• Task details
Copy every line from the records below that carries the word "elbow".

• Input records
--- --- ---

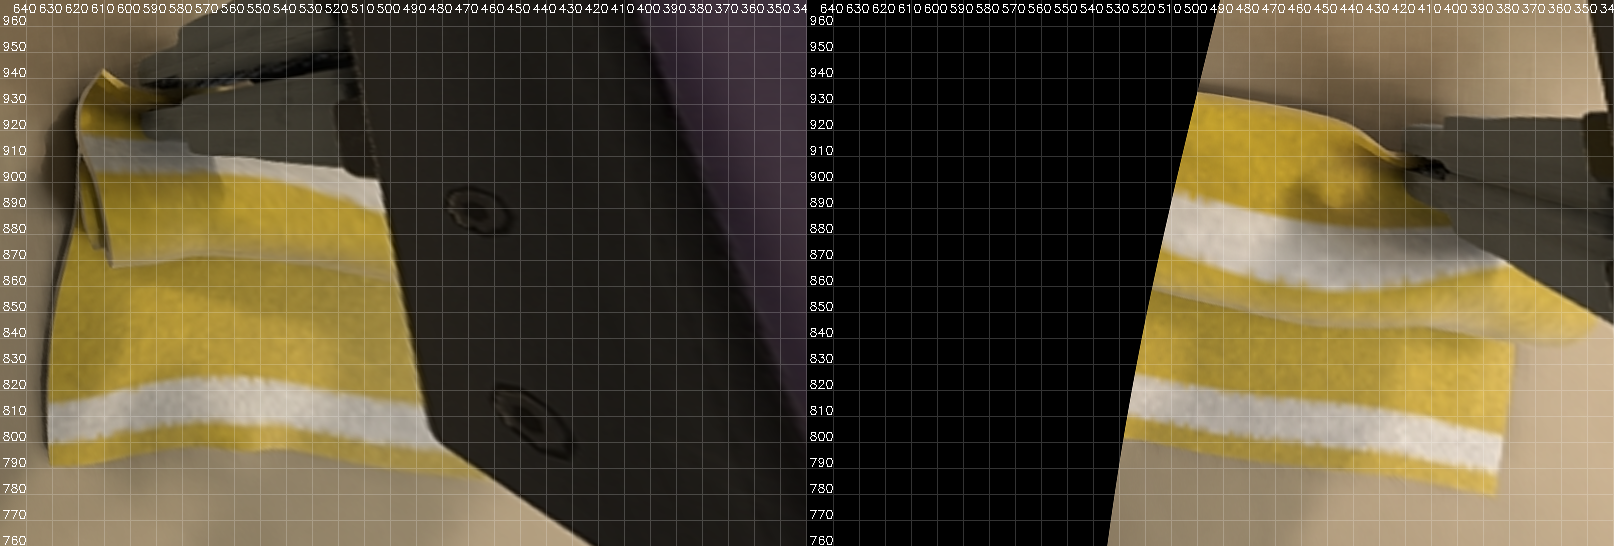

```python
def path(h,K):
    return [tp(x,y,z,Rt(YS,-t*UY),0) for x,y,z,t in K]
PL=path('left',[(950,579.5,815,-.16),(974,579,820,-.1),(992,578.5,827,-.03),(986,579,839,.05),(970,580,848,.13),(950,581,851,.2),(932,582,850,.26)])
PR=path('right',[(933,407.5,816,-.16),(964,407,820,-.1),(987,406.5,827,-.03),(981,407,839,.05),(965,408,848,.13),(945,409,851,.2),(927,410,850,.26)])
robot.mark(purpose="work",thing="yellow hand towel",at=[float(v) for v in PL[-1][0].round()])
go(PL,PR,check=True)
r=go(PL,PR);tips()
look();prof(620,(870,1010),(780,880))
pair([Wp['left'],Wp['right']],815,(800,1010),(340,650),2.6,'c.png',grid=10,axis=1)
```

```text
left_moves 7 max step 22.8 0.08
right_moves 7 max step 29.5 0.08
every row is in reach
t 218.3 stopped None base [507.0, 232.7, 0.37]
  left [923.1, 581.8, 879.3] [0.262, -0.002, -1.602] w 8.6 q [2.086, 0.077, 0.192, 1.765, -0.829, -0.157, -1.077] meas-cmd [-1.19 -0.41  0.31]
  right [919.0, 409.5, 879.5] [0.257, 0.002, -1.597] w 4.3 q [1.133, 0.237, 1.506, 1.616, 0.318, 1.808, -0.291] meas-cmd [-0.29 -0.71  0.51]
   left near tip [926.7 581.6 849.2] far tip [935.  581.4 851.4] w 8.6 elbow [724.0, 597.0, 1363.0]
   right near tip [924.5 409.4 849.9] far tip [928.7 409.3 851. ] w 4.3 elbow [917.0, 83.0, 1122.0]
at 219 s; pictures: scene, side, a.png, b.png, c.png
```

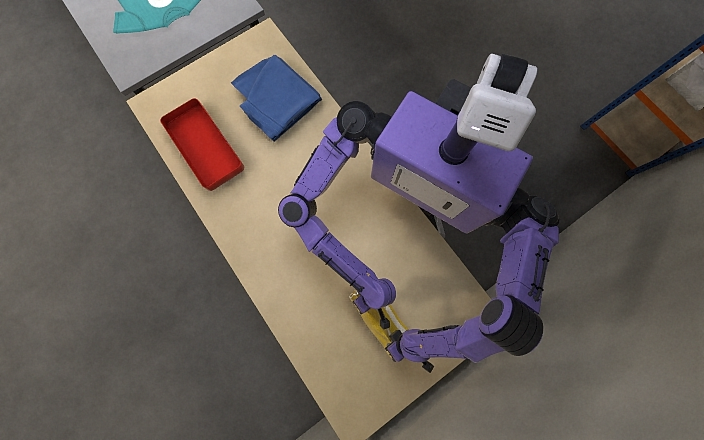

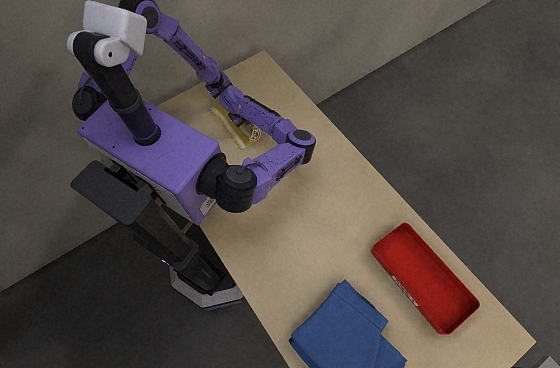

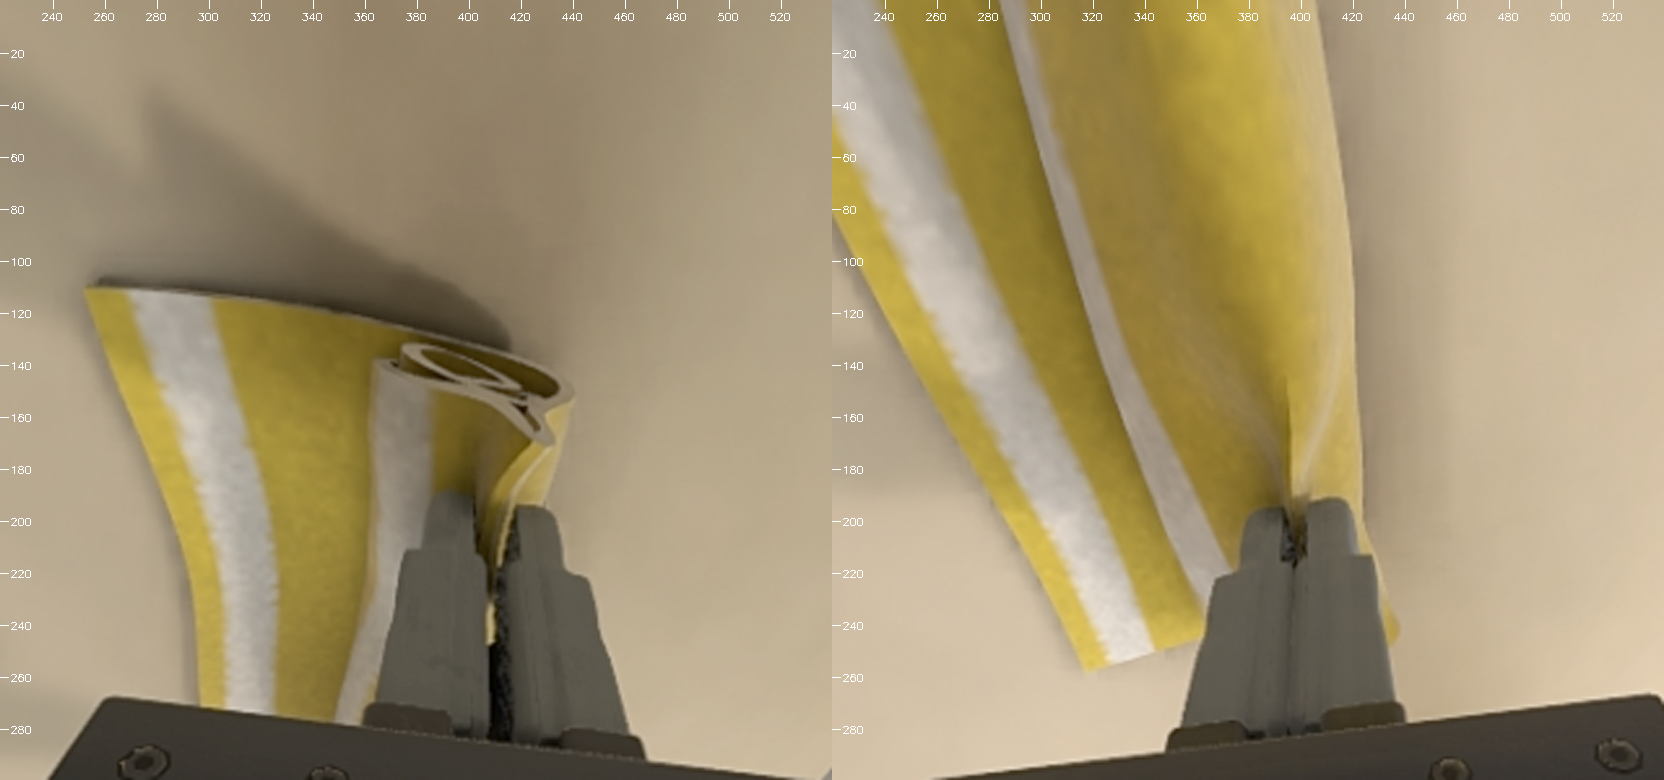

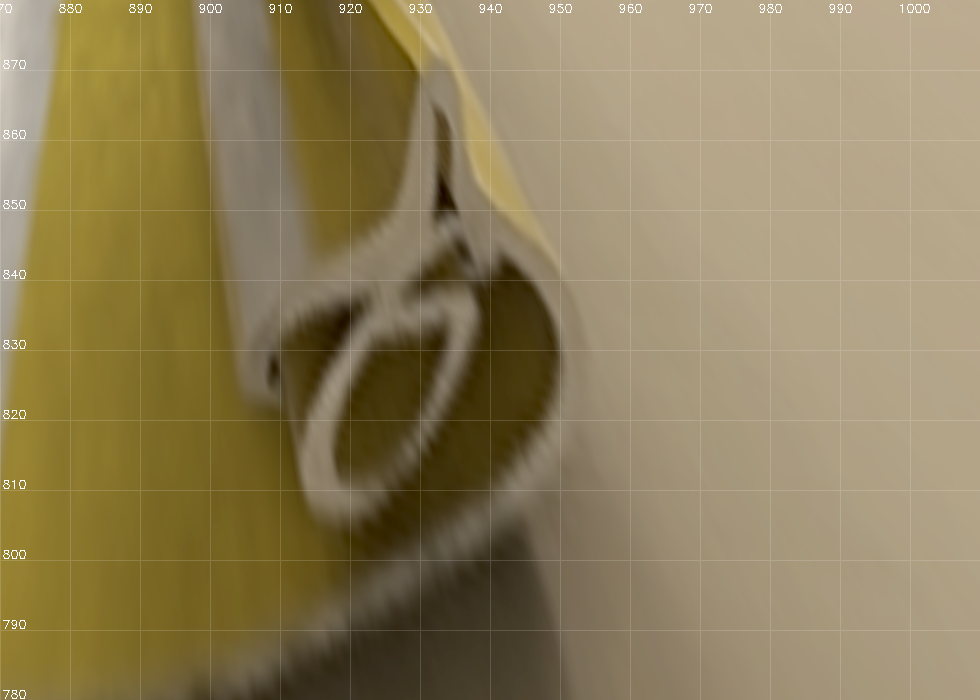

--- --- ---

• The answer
   left near tip [926.7 581.6 849.2] far tip [935.  581.4 851.4] w 8.6 elbow [724.0, 597.0, 1363.0]
   right near tip [924.5 409.4 849.9] far tip [928.7 409.3 851. ] w 4.3 elbow [917.0, 83.0, 1122.0]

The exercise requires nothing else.